Don Morris

A point about how reimbursement impacts care

August 22, 2013
By Don Morris

“Humungous tonsils” was the verdict of the pediatrician who sent us off to see two ENT specialists with our twins. The first doctor explained that they were indeed humungous and that any tonsils larger than a certain size should be removed or they could lead to poor functioning at school, among other problems. He would be happy to schedule the surgery. The case seemed clear. But the second doctor needed to know more to make a decision: Were the twins tired and cranky in the morning? Did they breathe irregularly in their sleep? Could we send a video?

What happened here illustrates a point about how reimbursement impacts care, that I think is often missed amid dire forecasts that health care reform will lead to “cookie-cutter” medicine. It’s actually the other way around. The current fee-for-service system, represented by doctor number one, rewards a one-size-fits-all approach that increases volume; simple guidelines (e.g., the tonsil size rule) have been developed to make decisions easy so providers can focus their time on providing the reimbursed treatments. The second doctor, a salaried professor who had no financial interest, was much more thoughtful about her decision. As health care reform begins to make medical groups financially accountable for patients’ outcomes ranging from hospital readmissions to heart attacks, the industry is scrambling to collect individual health data and develop a new generation of analytics that that is focused on better understanding of impact of medical decisions on individuals. Because bad outcomes like readmissions will be penalized, and good outcomes will be rewarded, simple economics are driving the industry to personalized care.

Most medical decisions involve a tradeoff of risks of potentially fatal outcomes: a CT scan of your coronary arteries may help diagnose heart disease but could cause cancer; aspirin and other blood thinners reduce your risk of heart disease but could lead to serious bleeding. Simple cookie-cutter guidelines fail to take individual complexity into account, often recommending treatment to people who could on balance be harmed, or fail to recommend treatments to people who would benefit.

Before evidence-based medicine, medical decisions were all personalized, but because physicians didn’t have access to analytic evidence their decisions were based on intuition, or a limited number of personal experiences. Since that era, clinical trials have created a sound scientific foundation for decisions= and for national care guidelines, but the simplicity of these guidelines has led to less personalization of decisions. Now we’ve moved to a stage where there’s enough clinical evidence, analytic horsepower, and patient data in electronic records to guide medical decisions that are both personalized and evidence-based.
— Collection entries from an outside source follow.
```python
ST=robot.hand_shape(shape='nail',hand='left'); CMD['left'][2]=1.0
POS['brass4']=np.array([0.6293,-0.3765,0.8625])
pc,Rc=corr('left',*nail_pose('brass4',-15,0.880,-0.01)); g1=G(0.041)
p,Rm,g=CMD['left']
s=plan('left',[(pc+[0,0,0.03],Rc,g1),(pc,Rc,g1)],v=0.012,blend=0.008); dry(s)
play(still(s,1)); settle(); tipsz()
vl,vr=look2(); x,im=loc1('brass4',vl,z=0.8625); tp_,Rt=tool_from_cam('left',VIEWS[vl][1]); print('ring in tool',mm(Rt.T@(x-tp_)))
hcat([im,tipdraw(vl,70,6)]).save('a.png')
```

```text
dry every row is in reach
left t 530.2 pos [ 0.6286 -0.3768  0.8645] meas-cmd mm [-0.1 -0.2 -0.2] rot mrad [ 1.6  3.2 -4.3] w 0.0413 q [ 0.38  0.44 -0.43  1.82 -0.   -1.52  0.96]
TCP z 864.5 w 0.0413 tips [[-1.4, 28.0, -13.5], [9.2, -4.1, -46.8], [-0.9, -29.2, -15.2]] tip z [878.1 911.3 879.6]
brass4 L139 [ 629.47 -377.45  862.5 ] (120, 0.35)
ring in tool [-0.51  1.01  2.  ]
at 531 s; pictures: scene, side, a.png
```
Looking forward, one of the biggest barriers to the development and use of personal analytics is data quality. Case in point: One group we worked with had been entering temperatures as heights in their electronic medical record until we pointed out how many people in their records were 98 inches tall. It was frightening that no one had noticed, but equally clear that this data had never been used for treatment decisions. With the increased use of patient data by computers to help guide decisions, methods will be needed to ensure that our individual health data is as accurate as our bank records. To anyone involved in health care this may sound like a Sisyphean task, but other industries have already led the way — wouldn’t you be shocked if you discovered that your bank had been recording your deposits as withdrawals?

Finally, the quality metrics chosen to determine health care reimbursement will be critical. They will need to accurately measure what is beneficial to patients — no easy challenge — or risk driving health care away from the mission of improving health to other parts unknown. Ultimately, if health care metrics are appropriately designed, economics and analytics should lead us down the path to the right treatment for the right person.

Our twins, by the way, still have their tonsils, and as of the last visit they were not quite so humungous.

About the author: Don Morris, PhD, is vice president of scientific product and technology development at Archimedes Inc., a healthcare modeling and analytics company based in San Francisco. He leads the development of IndiGO, Archimedes’ clinical-decision support tool, and other products for individualized risk prediction and decision support.